Я не испытываю азарта или злорадства сейчас, когда говорю об этом. Я предпочел бы верить, что все обойдется, сохранится хотя бы таким же, каким застали мы, и останется возможность совершать время от времени приятное бегство в атмосферу благополучия, безопасности и уважения к человеку. Я сам себе кажусь кликающим беду.
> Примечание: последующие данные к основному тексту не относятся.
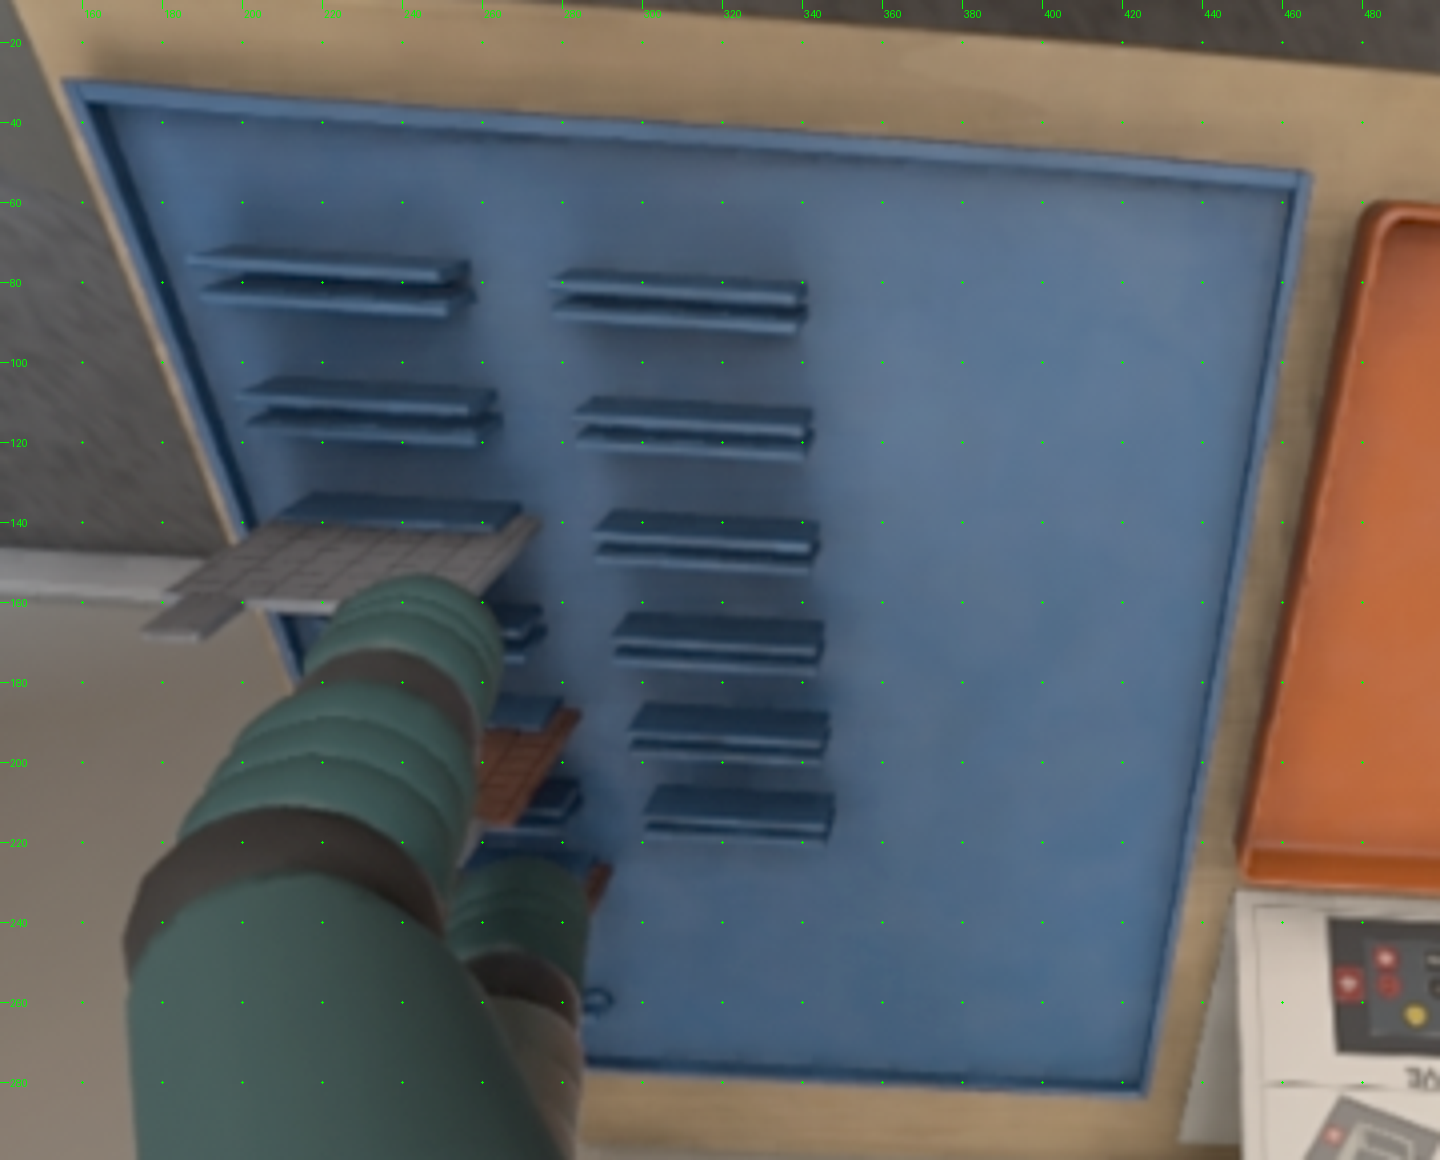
И потом я уже ничего не мог с собой поделать. Я больше не воспринимал Европу без этой печальной и как бы прощальной ноты. Впрочем, настроение, которым она окрашивала для меня две наши с Пудисом следующие поездки, предпринятые с интервалом в полгода, было таким поэтическим, отрешенным, приятным. Пудис соглашался, когда я делился с ним своими мыслями, — он тоже чувствовал что-то подобное, и для него это было даже более болезненно. В будущем мы собирались поменять направление. Пудис тянул меня в Индию, где был однажды, вернулся завороженный и с тех пор скучал по ней; он говорил, что из всех знакомых ему стран только в Индии, как ни странно, несмотря на ее пугающий поперву облик, мог бы остаться и жить. И уж Индия-то никуда не денется и вряд ли в скором времени превратится во что-то иное, так что нам не придется снова ощутить горечь потери.